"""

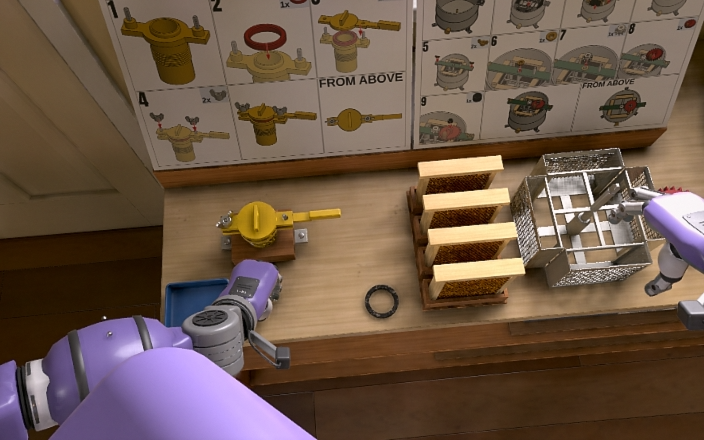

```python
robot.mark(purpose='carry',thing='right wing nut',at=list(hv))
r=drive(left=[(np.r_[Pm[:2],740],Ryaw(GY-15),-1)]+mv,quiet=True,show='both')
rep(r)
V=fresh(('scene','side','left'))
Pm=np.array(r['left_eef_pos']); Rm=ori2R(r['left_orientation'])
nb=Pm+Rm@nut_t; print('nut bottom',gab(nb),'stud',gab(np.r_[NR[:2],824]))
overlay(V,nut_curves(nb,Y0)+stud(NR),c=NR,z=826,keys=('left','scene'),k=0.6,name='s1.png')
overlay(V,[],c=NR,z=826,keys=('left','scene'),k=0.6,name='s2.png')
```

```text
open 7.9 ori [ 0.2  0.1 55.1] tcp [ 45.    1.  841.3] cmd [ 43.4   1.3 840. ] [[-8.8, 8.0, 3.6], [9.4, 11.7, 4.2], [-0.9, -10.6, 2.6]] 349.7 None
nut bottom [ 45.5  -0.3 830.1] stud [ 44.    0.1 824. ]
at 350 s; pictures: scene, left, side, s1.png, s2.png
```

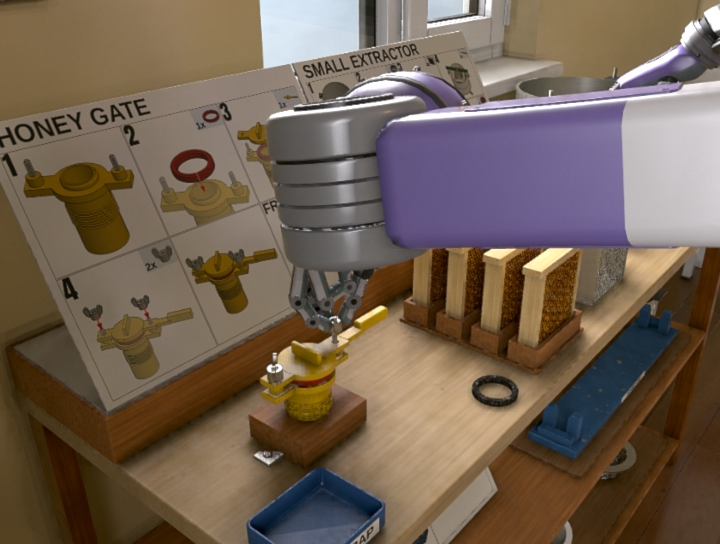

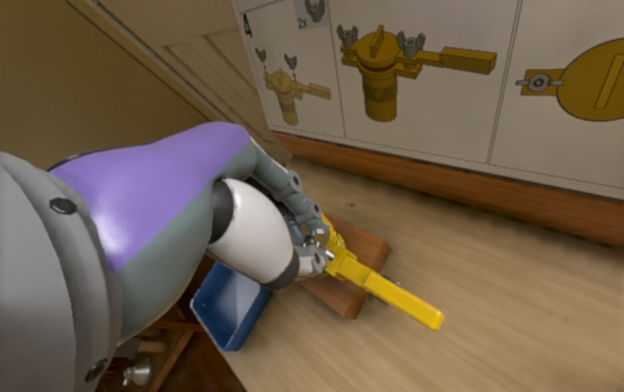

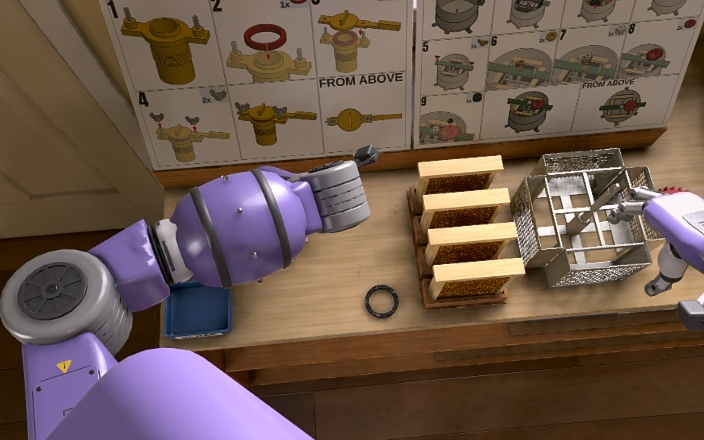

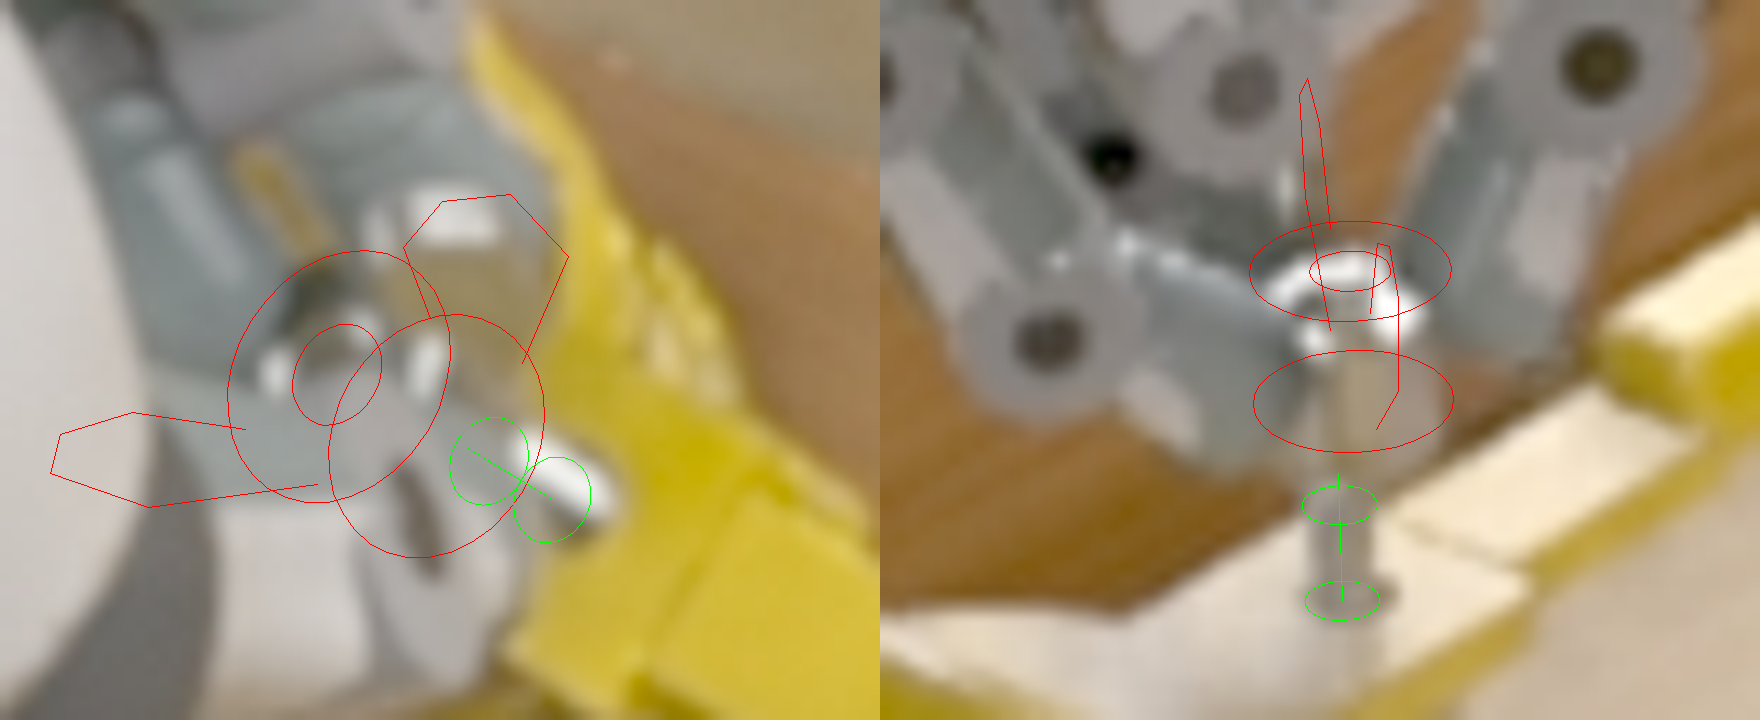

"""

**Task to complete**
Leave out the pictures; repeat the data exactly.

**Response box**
```python
robot.mark(purpose='carry',thing='right wing nut',at=list(hv))
r=drive(left=[(np.r_[Pm[:2],740],Ryaw(GY-15),-1)]+mv,quiet=True,show='both')
rep(r)
V=fresh(('scene','side','left'))
Pm=np.array(r['left_eef_pos']); Rm=ori2R(r['left_orientation'])
nb=Pm+Rm@nut_t; print('nut bottom',gab(nb),'stud',gab(np.r_[NR[:2],824]))
overlay(V,nut_curves(nb,Y0)+stud(NR),c=NR,z=826,keys=('left','scene'),k=0.6,name='s1.png')
overlay(V,[],c=NR,z=826,keys=('left','scene'),k=0.6,name='s2.png')
```

```text
open 7.9 ori [ 0.2  0.1 55.1] tcp [ 45.    1.  841.3] cmd [ 43.4   1.3 840. ] [[-8.8, 8.0, 3.6], [9.4, 11.7, 4.2], [-0.9, -10.6, 2.6]] 349.7 None
nut bottom [ 45.5  -0.3 830.1] stud [ 44.    0.1 824. ]
at 350 s; pictures: scene, left, side, s1.png, s2.png
```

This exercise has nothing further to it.